AM
Oct 8, 2019
I really enjoyed this course. Many details are given here that are crucial to gain experience and tips on things that looks easy at first sight but are important for a faster ML project implementation
HD
Dec 5, 2019
I enjoyed it, it is really helpful, id like to have the oportunity to implement all these deeply in a real example.
the only thing i didn't have completely clear is the barch norm, it is so confuse
By irfan s p
•Feb 21, 2020
good course, but unfortunately different with network and deeplearning course, that has fast response mentor. But all in all the course is full with knowledge
By Kate S
•Mar 6, 2018
Excellent material! There was one error in the last assignment that cost me a lot of time. Please fix that. Otherwise, very useful programming assignments.
By SUNIL D
•Jul 7, 2019
Very Good Course to understand Step by Step
Hyperparameter tuning, Regularization and Optimization to improve Deep Neuaral Networks & Practical Assignments !
By Hanqiu D
•Aug 10, 2020
Great course and great teacher. The skills in this course is very practical. But I think the assignment should use tensorflow version 2 instead of version 1
By Zach Z
•Mar 26, 2020
Learned a lot about tuning and different frameworks. Definitely math-intensive and more of a brief overview than a deep dive of these techniques and tools.
By Nilakshi R
•Dec 14, 2019
improving Deep Neural networks :Hyperparameter tuning,Regularization and optimization course was amazing! thank you so much coursera and Andrew Ng sir! :))
By Rohan P
•Sep 8, 2020
Similar focus should be given on programming assignments with a extensive discussion forums. Encourage learners to find functions themselves using google.
By Alex C
•Sep 24, 2017
Please offer a lecture note in detail instead of just ppt shows for each class video, not to mention that some are missing which is inconvenient to recap.
By Muhammad B A
•Jun 25, 2018
Great material and lectures. Would've preferred slightly more comprehensive exercises though, and more on tensorflow(any deep learning framework) as well
By Francois-Xavier
•Dec 17, 2017
The tensorflow programming assignment was a little too easy. It turned out to be more or less of a copy paste work without having to look at the TF docs.
By Masateru H
•Jan 7, 2021
Great intro to TensorFlow Framework. But the last programming assignment was still giving low percentage accuracy without any notable fault in the code.
By Behrad K H
•Jul 26, 2020
The content was perfect but last programming assignment was excruciating! But I thank everyone involved in making this course, it was unbelievably good!
By Flaviu V
•Apr 7, 2018
I feel like the second course was better then the first one. But there are a couple of typos in some assignments and the assignments are still too easy.
By Mark M
•Oct 30, 2017
The intro of hyper parameters was from mathematical point of view as good as the basics of week 1, however practical relevance becomes not really clear.
By Stephan W
•Sep 2, 2017
As always - excellent lectures by Andrew Ng. However, I think that the programming assignments tend to be a it too easy and a bit too much "copy/paste".
By Sepehr S
•May 10, 2022
Really enjoyed the course.

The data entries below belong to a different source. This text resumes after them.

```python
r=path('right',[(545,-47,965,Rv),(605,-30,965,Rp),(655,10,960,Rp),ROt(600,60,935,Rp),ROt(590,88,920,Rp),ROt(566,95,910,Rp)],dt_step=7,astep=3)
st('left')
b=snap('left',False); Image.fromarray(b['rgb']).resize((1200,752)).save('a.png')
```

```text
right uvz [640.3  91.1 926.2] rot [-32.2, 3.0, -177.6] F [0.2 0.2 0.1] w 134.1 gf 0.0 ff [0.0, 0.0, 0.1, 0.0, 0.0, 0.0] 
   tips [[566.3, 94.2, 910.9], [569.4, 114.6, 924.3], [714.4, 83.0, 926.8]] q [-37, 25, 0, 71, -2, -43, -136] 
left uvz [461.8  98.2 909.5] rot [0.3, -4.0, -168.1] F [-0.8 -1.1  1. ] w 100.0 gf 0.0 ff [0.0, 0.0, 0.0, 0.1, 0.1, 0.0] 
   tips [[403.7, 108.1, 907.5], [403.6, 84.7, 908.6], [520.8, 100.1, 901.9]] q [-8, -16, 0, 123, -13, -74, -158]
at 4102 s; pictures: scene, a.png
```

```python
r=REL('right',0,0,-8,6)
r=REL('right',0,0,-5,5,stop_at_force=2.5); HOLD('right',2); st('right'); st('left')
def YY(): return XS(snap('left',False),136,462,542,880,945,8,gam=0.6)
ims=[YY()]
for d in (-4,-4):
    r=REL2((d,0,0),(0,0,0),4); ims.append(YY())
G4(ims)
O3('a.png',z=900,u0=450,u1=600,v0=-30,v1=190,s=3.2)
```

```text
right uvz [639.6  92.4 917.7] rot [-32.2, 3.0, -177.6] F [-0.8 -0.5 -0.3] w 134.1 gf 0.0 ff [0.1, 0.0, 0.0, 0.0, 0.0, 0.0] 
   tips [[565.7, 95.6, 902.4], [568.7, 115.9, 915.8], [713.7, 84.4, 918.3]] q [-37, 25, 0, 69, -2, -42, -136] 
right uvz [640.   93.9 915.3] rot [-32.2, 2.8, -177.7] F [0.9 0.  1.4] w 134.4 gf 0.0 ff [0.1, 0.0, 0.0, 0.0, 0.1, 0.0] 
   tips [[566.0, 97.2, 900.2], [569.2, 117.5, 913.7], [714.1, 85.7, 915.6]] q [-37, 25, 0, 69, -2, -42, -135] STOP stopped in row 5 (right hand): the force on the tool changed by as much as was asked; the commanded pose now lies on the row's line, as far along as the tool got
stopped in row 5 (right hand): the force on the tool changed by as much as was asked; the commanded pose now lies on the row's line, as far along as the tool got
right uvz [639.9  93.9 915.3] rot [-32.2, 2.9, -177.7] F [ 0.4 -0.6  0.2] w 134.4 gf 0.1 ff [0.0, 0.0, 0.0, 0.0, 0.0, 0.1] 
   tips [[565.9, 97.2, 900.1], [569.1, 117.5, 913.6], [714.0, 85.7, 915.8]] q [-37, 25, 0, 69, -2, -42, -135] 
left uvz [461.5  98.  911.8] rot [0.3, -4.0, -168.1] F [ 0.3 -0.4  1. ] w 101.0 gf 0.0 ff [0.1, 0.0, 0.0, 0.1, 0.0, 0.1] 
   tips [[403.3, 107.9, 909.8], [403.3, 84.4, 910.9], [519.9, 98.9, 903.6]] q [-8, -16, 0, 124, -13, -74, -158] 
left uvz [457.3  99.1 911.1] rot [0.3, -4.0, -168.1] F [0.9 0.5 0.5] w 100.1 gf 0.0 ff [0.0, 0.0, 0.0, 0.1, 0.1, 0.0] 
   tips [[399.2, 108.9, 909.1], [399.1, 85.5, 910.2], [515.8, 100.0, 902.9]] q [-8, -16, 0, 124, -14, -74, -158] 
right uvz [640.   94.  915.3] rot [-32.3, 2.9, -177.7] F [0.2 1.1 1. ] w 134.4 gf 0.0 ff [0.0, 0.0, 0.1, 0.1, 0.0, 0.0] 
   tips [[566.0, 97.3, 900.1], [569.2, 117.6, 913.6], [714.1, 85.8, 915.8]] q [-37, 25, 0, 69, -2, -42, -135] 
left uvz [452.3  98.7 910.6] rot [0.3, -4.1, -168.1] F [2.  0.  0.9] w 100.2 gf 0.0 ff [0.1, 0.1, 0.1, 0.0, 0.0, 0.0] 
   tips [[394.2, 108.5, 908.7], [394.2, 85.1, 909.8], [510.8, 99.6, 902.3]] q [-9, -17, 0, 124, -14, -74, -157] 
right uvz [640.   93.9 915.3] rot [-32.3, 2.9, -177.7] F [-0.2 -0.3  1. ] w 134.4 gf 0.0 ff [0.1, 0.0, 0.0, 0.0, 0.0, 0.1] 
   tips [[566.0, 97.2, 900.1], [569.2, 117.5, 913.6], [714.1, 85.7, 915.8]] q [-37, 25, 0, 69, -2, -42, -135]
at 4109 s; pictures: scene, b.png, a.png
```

Only suggestion is to talk about the programming side more in the lectures but overall I'm really happy Thank you very much.
By Nitin S
•Nov 5, 2020
In the last exercise of last week, we have to use TensorFlow v1 which was quite annoying if you already have learned tf v2 other than that great course
By Sergey
•Oct 6, 2019
I wish prof. Ng provided more intuitions into underlying math particularly why gradient optimization techniques help. But like it anyways, very useful!
By Anthony K
•Nov 8, 2017
Great material, few minor errors that need fixing throughout. Noted in forums. I expect this will improve as more take the course and feedback applied.
By Laurent P
•Nov 27, 2021
Week 3 programming assignment required notions not touched in the training or mentioned in the instructions. Required lot of time to find information.
By Hair P
•May 17, 2020
This course has to be updated!!!!! TF 2.0 is what we are using now, and especially for new users, it is important to start from the newest frameworks.
By Isaac S
•Nov 27, 2019
I missed in the course an explanation and possibly a programming assignment of different tuning algorithms, such as random search and Bayesian search.
By Rajeev D
•May 25, 2020
The coverage on the subject was adequate but it will really help to make a pdf supporting document to highlight the hyper parameter tunning approach.
By James D B
•Jun 22, 2019
Probably a little too follow your nose at this point in the specialisation. But none-the-less very good. Would give 4.5 stars if that were an option.
By Christoph S
•Mar 3, 2019
Still some flaws + inaccuracies + video sequences that should be cut out. I think the organizers should really do it as people are now paying for it!